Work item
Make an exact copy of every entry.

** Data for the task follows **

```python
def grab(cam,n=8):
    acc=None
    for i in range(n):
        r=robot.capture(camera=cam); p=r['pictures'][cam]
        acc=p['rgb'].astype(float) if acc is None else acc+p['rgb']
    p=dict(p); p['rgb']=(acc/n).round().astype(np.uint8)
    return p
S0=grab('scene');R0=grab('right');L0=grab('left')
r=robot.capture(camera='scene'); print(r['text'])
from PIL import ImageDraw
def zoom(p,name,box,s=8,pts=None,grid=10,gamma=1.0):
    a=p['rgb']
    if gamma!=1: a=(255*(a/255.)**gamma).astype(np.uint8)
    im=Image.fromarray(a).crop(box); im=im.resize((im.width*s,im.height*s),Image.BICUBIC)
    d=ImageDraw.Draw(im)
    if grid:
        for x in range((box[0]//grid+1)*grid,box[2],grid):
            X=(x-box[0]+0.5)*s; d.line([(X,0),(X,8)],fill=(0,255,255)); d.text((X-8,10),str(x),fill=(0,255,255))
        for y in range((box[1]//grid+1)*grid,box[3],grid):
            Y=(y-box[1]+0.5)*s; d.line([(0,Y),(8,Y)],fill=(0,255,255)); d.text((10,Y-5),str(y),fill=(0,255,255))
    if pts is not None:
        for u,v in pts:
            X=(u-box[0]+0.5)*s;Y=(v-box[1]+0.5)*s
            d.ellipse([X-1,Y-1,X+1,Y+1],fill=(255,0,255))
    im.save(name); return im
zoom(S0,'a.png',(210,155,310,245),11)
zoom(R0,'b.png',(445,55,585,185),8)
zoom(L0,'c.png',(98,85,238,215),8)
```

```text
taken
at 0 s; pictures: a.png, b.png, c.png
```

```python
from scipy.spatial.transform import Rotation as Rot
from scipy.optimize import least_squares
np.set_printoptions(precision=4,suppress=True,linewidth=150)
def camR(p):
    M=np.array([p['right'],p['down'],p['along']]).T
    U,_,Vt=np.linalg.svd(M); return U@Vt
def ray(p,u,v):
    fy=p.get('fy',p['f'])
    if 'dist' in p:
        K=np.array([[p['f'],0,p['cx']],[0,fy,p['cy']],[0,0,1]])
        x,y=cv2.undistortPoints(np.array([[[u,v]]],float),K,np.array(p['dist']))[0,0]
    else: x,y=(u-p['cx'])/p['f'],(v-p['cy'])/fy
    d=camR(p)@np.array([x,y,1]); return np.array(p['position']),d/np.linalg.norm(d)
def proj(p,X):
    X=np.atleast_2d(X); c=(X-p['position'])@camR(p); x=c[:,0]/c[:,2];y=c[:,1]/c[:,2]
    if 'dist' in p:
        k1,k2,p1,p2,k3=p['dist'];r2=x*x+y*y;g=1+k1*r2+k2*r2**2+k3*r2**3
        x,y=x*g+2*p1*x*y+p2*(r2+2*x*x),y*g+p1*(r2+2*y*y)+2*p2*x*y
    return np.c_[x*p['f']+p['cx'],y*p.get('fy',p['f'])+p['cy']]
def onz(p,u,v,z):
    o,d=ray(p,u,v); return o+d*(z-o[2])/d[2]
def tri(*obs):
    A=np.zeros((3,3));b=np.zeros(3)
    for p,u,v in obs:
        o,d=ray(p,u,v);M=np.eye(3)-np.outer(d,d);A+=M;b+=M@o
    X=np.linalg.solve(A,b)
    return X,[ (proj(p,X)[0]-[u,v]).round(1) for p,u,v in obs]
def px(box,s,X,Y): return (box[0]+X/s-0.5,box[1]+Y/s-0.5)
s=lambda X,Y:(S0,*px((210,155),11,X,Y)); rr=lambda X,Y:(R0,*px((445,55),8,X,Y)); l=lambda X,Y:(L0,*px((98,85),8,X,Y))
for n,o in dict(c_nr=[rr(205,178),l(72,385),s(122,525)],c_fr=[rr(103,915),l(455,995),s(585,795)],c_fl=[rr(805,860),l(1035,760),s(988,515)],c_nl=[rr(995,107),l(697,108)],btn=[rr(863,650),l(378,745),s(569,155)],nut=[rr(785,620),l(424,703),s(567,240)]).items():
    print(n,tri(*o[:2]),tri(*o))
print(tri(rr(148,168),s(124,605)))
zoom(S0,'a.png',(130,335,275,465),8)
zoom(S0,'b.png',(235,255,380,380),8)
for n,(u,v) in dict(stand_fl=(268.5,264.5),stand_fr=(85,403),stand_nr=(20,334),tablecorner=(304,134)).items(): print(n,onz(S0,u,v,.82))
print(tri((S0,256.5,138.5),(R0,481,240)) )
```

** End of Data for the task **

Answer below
```python
def grab(cam,n=8):
    acc=None
    for i in range(n):
        r=robot.capture(camera=cam); p=r['pictures'][cam]
        acc=p['rgb'].astype(float) if acc is None else acc+p['rgb']
    p=dict(p); p['rgb']=(acc/n).round().astype(np.uint8)
    return p
S0=grab('scene');R0=grab('right');L0=grab('left')
r=robot.capture(camera='scene'); print(r['text'])
from PIL import ImageDraw
def zoom(p,name,box,s=8,pts=None,grid=10,gamma=1.0):
    a=p['rgb']
    if gamma!=1: a=(255*(a/255.)**gamma).astype(np.uint8)
    im=Image.fromarray(a).crop(box); im=im.resize((im.width*s,im.height*s),Image.BICUBIC)
    d=ImageDraw.Draw(im)
    if grid:
        for x in range((box[0]//grid+1)*grid,box[2],grid):
            X=(x-box[0]+0.5)*s; d.line([(X,0),(X,8)],fill=(0,255,255)); d.text((X-8,10),str(x),fill=(0,255,255))
        for y in range((box[1]//grid+1)*grid,box[3],grid):
            Y=(y-box[1]+0.5)*s; d.line([(0,Y),(8,Y)],fill=(0,255,255)); d.text((10,Y-5),str(y),fill=(0,255,255))
    if pts is not None:
        for u,v in pts:
            X=(u-box[0]+0.5)*s;Y=(v-box[1]+0.5)*s
            d.ellipse([X-1,Y-1,X+1,Y+1],fill=(255,0,255))
    im.save(name); return im
zoom(S0,'a.png',(210,155,310,245),11)
zoom(R0,'b.png',(445,55,585,185),8)
zoom(L0,'c.png',(98,85,238,215),8)
```

```text
taken
at 0 s; pictures: a.png, b.png, c.png
```

```python
from scipy.spatial.transform import Rotation as Rot
from scipy.optimize import least_squares
np.set_printoptions(precision=4,suppress=True,linewidth=150)
def camR(p):
    M=np.array([p['right'],p['down'],p['along']]).T
    U,_,Vt=np.linalg.svd(M); return U@Vt
def ray(p,u,v):
    fy=p.get('fy',p['f'])
    if 'dist' in p:
        K=np.array([[p['f'],0,p['cx']],[0,fy,p['cy']],[0,0,1]])
        x,y=cv2.undistortPoints(np.array([[[u,v]]],float),K,np.array(p['dist']))[0,0]
    else: x,y=(u-p['cx'])/p['f'],(v-p['cy'])/fy
    d=camR(p)@np.array([x,y,1]); return np.array(p['position']),d/np.linalg.norm(d)
def proj(p,X):
    X=np.atleast_2d(X); c=(X-p['position'])@camR(p); x=c[:,0]/c[:,2];y=c[:,1]/c[:,2]
    if 'dist' in p:
        k1,k2,p1,p2,k3=p['dist'];r2=x*x+y*y;g=1+k1*r2+k2*r2**2+k3*r2**3
        x,y=x*g+2*p1*x*y+p2*(r2+2*x*x),y*g+p1*(r2+2*y*y)+2*p2*x*y
    return np.c_[x*p['f']+p['cx'],y*p.get('fy',p['f'])+p['cy']]
def onz(p,u,v,z):
    o,d=ray(p,u,v); return o+d*(z-o[2])/d[2]
def tri(*obs):
    A=np.zeros((3,3));b=np.zeros(3)
    for p,u,v in obs:
        o,d=ray(p,u,v);M=np.eye(3)-np.outer(d,d);A+=M;b+=M@o
    X=np.linalg.solve(A,b)
    return X,[ (proj(p,X)[0]-[u,v]).round(1) for p,u,v in obs]
def px(box,s,X,Y): return (box[0]+X/s-0.5,box[1]+Y/s-0.5)
s=lambda X,Y:(S0,*px((210,155),11,X,Y)); rr=lambda X,Y:(R0,*px((445,55),8,X,Y)); l=lambda X,Y:(L0,*px((98,85),8,X,Y))
for n,o in dict(c_nr=[rr(205,178),l(72,385),s(122,525)],c_fr=[rr(103,915),l(455,995),s(585,795)],c_fl=[rr(805,860),l(1035,760),s(988,515)],c_nl=[rr(995,107),l(697,108)],btn=[rr(863,650),l(378,745),s(569,155)],nut=[rr(785,620),l(424,703),s(567,240)]).items():
    print(n,tri(*o[:2]),tri(*o))
print(tri(rr(148,168),s(124,605)))
zoom(S0,'a.png',(130,335,275,465),8)
zoom(S0,'b.png',(235,255,380,380),8)
for n,(u,v) in dict(stand_fl=(268.5,264.5),stand_fr=(85,403),stand_nr=(20,334),tablecorner=(304,134)).items(): print(n,onz(S0,u,v,.82))
print(tri((S0,256.5,138.5),(R0,481,240)) )
```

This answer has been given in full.